The Saltbox Theater Collective of Oak Park brought a revitalized showing of “The Bacchae” to the Madison Street Theater, 1010 Madison St., on Sept. 3. After its Sept. 3 opening, it is scheduled to run Thursdays, Fridays and Saturdays through Sept. 26.
“[It’s] a wild ride,” said director Brian Fruits.
“The Bacchae” portrays public rioting, ecstatic madness and celebration instigated by Dionysius, the god of wine and theater, in rebellion against the repressive King Pentheus, who refuses to acknowledge his divinity.
“The play was written for a society that was patriarchal,” said Albert Williams, a senior lecturer in the Theatre Department. “For Euripides to write [‘The Bacchae’] was very threatening to the power structure of ancient Athens.”
Still, “The Bacchae” is more than just a literary relic best suited to rest upon a scholar’s dusty shelf.
“I remember reading the play and saying this reminds me of things that we are dealing with today in society, in terms of a now-play,” Fruits said. “I could not help but keep hearing or seeing Ferguson ... Our Dionysius is an African American actor, our Pentheus is a young, white actor.”
However, this is not the first time similarities have been drawn between “The Bacchae” and modern events.

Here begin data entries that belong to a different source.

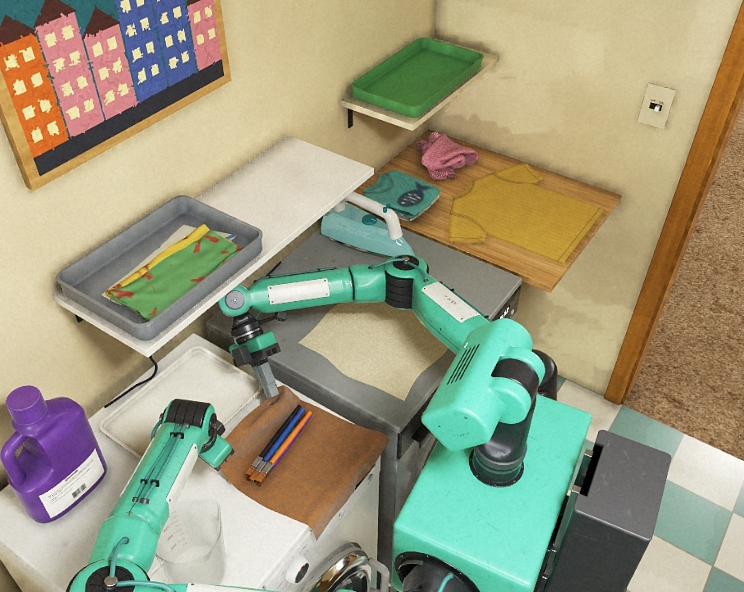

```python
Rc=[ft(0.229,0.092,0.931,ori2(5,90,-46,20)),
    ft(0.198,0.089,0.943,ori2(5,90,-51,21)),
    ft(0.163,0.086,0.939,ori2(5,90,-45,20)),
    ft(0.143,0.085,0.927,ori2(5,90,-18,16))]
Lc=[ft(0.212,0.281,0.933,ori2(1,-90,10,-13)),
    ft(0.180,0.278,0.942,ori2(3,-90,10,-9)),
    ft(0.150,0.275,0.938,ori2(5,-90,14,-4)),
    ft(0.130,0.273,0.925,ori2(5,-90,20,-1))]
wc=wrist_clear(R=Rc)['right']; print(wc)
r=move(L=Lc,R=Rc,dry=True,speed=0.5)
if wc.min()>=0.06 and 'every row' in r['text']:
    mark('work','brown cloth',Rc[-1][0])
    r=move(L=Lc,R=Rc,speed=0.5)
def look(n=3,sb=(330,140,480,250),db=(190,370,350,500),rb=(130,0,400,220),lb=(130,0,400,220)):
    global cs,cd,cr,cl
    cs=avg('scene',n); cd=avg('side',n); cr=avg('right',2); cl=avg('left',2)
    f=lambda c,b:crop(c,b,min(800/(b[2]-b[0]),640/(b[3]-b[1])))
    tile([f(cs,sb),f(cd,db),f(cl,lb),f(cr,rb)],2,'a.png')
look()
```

“The idea of doing the Bacchae to emphasize contemporary relevance.… Every generation has done it,” Williams said. “[It’s] incredibly timeless because what it deals with is the conflict between trying to maintain order in society and the essential primal nature of human experience —the madness inside all of us. It’s about order versus chaos.”
Moreover, “The Bacchae” is a visceral experience as lively as any contemporary musical or drama, according to Williams.
Saltbox has preserved the tradition of a masked chorus, the director noted, which is traditionally as important as the play’s spectacle and story.
“I feel that the body is a text.…I’ve always said the chorus is the lead actor of a Greek play. Yes, we have Pentheus and we have Dionysius, but we have nothing without the chorus,” Fruits said.
“It’s a remarkably physical role,” added Danielle Swanson, chorus leader.
“It takes a lot of mental, physical, and emotional stamina,” Swanson said. “The Greeks were extremely passionate people ... [“The Bacchae”] really explores raw emotions. There’s going to be times when the audience feels really uncomfortable, and that’s okay. We want the audience to embrace those feelings as we take them on this journey.”
The term ‘ancient Greek tragedy’ may conjure imagery of old men in togas, dryly musing over philosophical texts. However, Fruits suggested contemporary audiences need not doubt “The Bacchae”is a frenzied roller-coaster ride, more than capable of capturing their attention.
“We have masks, we have echoing, we have stylized dance…We’re rock and roll and we’re ready to go,” he said.